The earliest bone-based evidence of chickens in Africa dates to the late first millennium BCE, from the Saite levels at Buto, Egypt—approximately 685-525 BCE.

This study, published in the International Journal of Osteoarchaeology, pushes that date back by hundreds of years. The research also suggests that the earliest introductions may have come from trade routes on the continent’s eastern coast.

“Some of these bones were directly radiocarbon dated to 819–755 BC, and with charcoal dates of 919–801 BC, make these the earliest chickens in Africa,” Woldekiros says. “They predate the earliest known Egyptian chickens by at least 300 years and highlight early exotic faunal exchanges in the Horn of Africa during the early first millennium BC.”

Sifting through bird bones

Despite their widespread, modern-day importance, chicken remains are found in small numbers at archaeological sites. Because wild relatives of the galliform chicken species are plentiful in Africa, this study required researchers to sift through the remnants of many small bird species to identify bones with the unique sizes and shapes that are characteristic of domestic chickens.

Woldekiros, the project’s zooarchaeologist, studied the chicken bones at a field lab in northern Ethiopia and confirmed her identifications using a comparative bone collection at the Institute of Paleoanatomy at Ludwig Maximillian University in Munich.

Excavated by a team of researchers led by coauthor Catherine D’Andrea, professor of archaeology at Simon Fraser University in Canada, the bones analyzed for this study were recovered from the kitchen and living floors of an ancient farming community known as Mezber.

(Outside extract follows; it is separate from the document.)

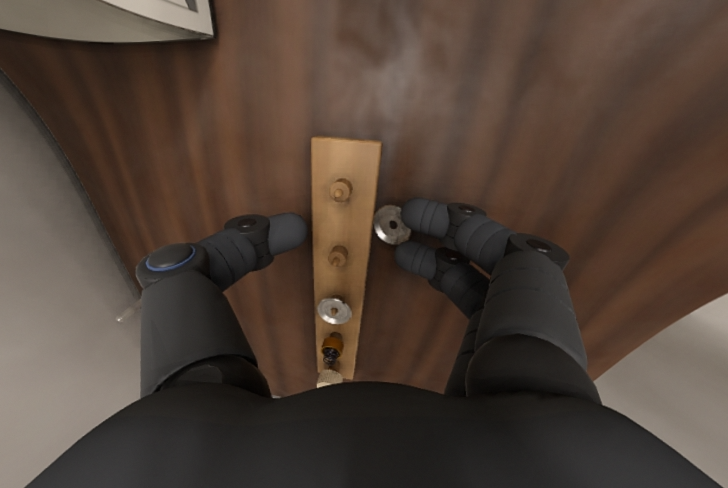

The rural village was located in northern Ethiopia about 30 miles from the urban center of the pre-Aksumite civilization. The pre-Aksumites were the earliest people in the Horn of Africa to form complex, urban-rural trading networks.

Linguistic studies of ancient root words for chickens in African languages suggest multiple introductions of chickens to Africa following different routes: from North Africa through the Sahara to West Africa; and from the East African coast to Central Africa. Scholars also have demonstrated the biodiversity of modern-day African village chickens through molecular genetic studies.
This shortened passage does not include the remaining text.